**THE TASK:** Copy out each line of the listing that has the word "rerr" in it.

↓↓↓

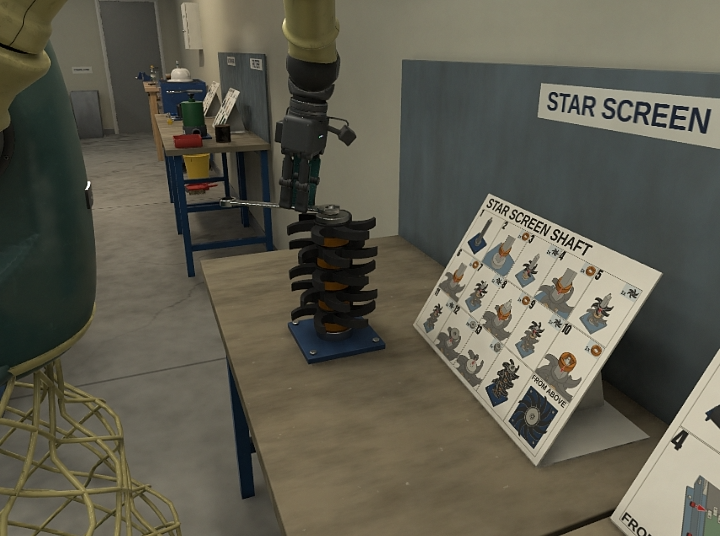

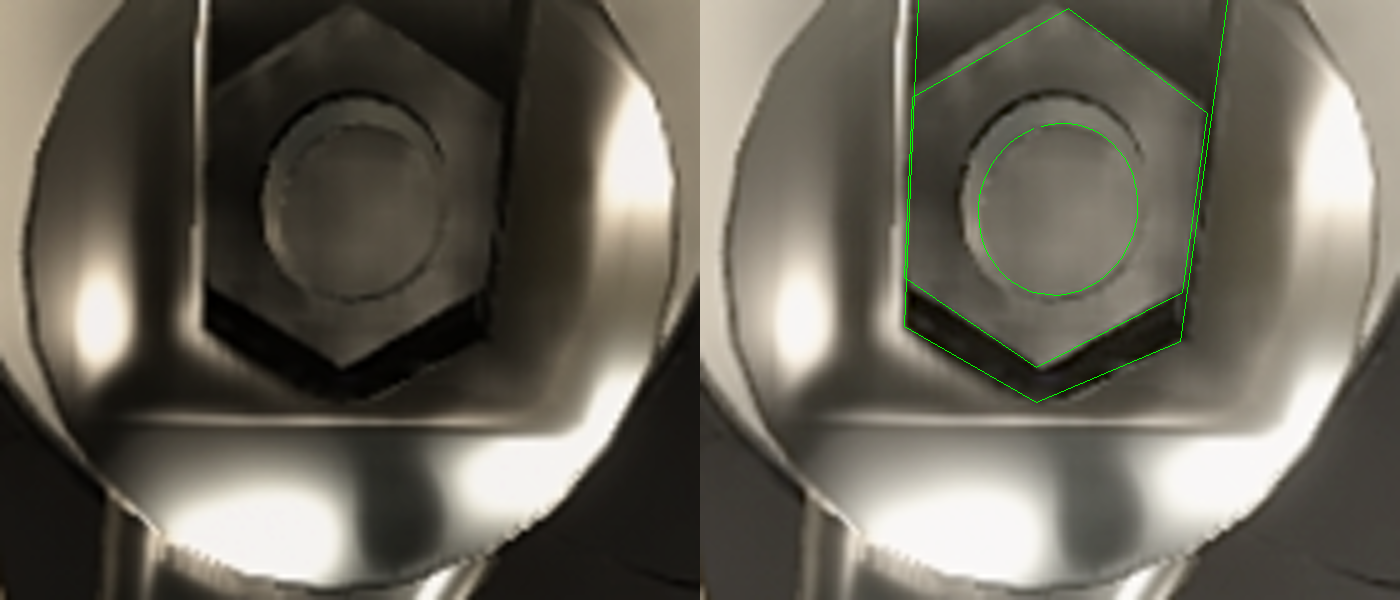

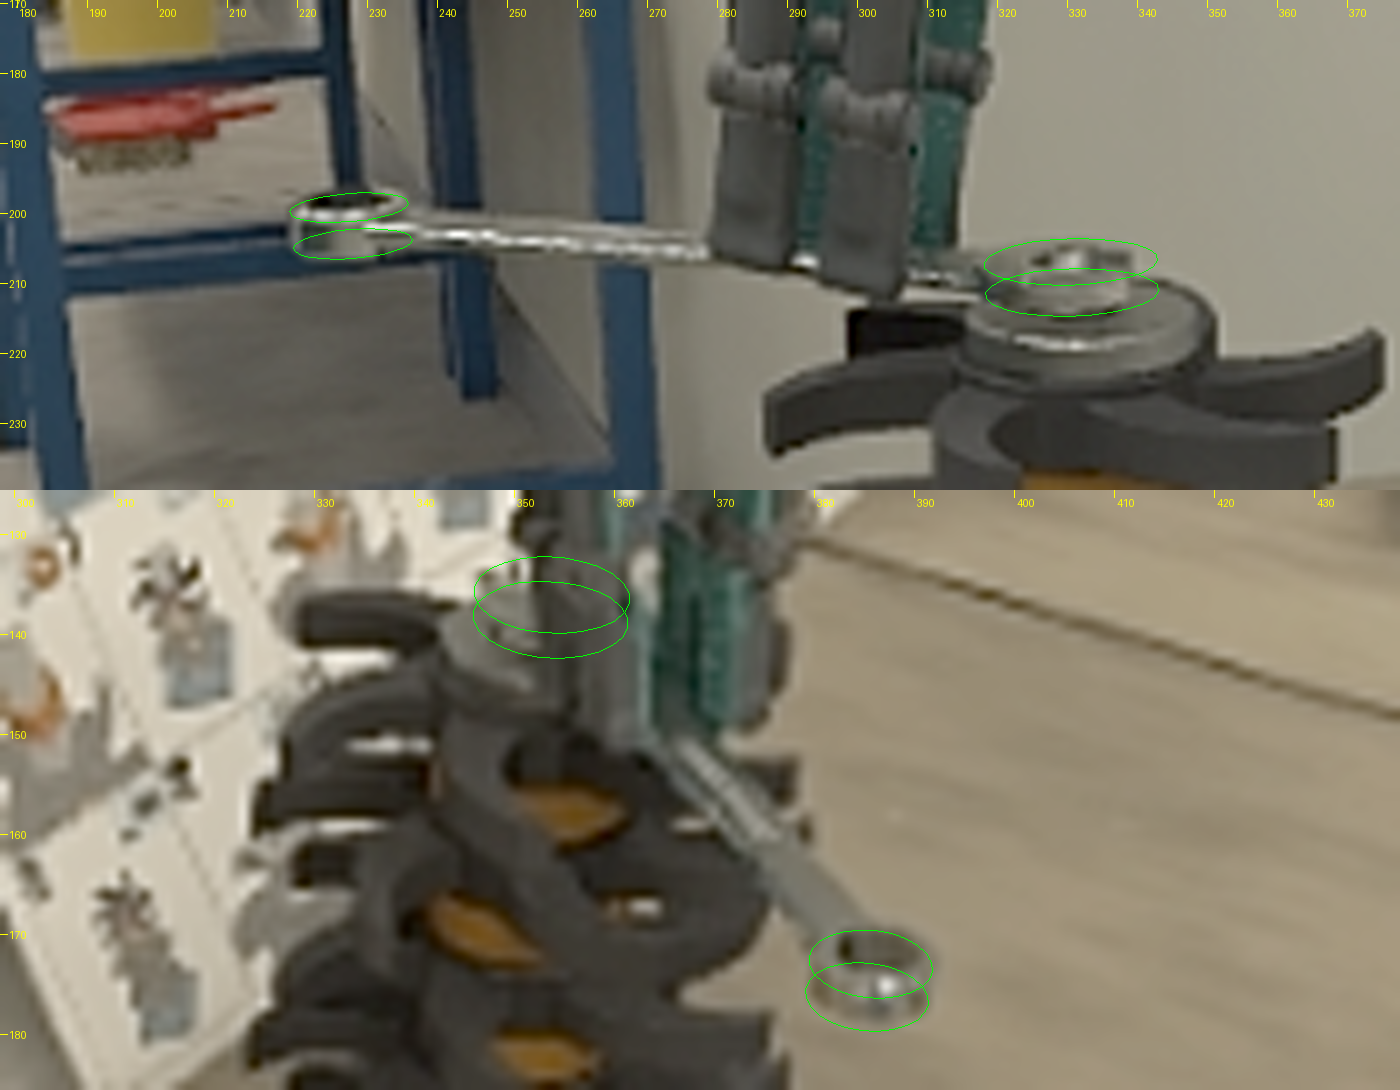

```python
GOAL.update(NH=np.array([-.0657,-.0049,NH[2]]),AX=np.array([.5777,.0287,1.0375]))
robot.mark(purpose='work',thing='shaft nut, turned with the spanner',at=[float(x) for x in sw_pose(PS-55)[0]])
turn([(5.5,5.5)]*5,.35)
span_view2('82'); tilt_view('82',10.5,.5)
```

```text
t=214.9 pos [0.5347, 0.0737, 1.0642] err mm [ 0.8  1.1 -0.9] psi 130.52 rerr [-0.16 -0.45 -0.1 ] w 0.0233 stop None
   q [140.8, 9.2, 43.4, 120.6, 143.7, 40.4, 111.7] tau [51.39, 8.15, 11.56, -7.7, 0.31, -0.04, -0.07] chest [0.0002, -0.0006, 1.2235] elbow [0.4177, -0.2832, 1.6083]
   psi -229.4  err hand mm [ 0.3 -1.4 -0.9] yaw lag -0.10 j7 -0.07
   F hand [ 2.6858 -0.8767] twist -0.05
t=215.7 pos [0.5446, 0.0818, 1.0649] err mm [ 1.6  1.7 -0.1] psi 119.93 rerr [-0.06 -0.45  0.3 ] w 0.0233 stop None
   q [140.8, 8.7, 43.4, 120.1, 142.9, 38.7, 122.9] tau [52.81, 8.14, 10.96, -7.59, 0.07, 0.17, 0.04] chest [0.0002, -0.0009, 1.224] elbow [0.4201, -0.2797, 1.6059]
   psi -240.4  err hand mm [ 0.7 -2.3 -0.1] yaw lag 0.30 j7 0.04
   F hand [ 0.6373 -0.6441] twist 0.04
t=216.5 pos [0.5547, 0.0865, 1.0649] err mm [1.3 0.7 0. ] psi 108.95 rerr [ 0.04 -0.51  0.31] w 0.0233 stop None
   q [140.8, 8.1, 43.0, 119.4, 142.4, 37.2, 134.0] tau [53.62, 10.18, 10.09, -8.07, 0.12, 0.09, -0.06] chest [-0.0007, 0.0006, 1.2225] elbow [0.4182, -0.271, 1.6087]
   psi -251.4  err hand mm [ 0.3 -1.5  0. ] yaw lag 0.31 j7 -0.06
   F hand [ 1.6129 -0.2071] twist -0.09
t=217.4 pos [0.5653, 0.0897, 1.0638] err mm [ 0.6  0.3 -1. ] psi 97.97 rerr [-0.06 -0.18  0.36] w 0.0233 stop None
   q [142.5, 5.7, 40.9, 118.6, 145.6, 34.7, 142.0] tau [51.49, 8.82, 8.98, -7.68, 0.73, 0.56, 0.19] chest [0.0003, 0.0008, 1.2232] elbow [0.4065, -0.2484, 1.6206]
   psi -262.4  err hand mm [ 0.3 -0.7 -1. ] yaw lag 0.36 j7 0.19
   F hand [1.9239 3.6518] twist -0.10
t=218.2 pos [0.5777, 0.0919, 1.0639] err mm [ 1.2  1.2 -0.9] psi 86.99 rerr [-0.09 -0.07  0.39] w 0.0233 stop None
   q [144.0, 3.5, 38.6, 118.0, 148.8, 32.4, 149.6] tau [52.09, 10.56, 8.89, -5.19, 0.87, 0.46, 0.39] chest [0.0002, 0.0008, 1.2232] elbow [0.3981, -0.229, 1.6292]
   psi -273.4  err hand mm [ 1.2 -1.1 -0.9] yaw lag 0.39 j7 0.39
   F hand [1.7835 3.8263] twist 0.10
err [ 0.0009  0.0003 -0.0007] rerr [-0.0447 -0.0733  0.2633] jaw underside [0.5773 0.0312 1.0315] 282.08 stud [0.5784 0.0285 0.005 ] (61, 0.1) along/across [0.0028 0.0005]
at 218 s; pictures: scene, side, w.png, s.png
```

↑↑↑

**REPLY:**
t=214.9 pos [0.5347, 0.0737, 1.0642] err mm [ 0.8  1.1 -0.9] psi 130.52 rerr [-0.16 -0.45 -0.1 ] w 0.0233 stop None
t=215.7 pos [0.5446, 0.0818, 1.0649] err mm [ 1.6  1.7 -0.1] psi 119.93 rerr [-0.06 -0.45  0.3 ] w 0.0233 stop None
t=216.5 pos [0.5547, 0.0865, 1.0649] err mm [1.3 0.7 0. ] psi 108.95 rerr [ 0.04 -0.51  0.31] w 0.0233 stop None
t=217.4 pos [0.5653, 0.0897, 1.0638] err mm [ 0.6  0.3 -1. ] psi 97.97 rerr [-0.06 -0.18  0.36] w 0.0233 stop None
t=218.2 pos [0.5777, 0.0919, 1.0639] err mm [ 1.2  1.2 -0.9] psi 86.99 rerr [-0.09 -0.07  0.39] w 0.0233 stop None
err [ 0.0009  0.0003 -0.0007] rerr [-0.0447 -0.0733  0.2633] jaw underside [0.5773 0.0312 1.0315] 282.08 stud [0.5784 0.0285 0.005 ] (61, 0.1) along/across [0.0028 0.0005]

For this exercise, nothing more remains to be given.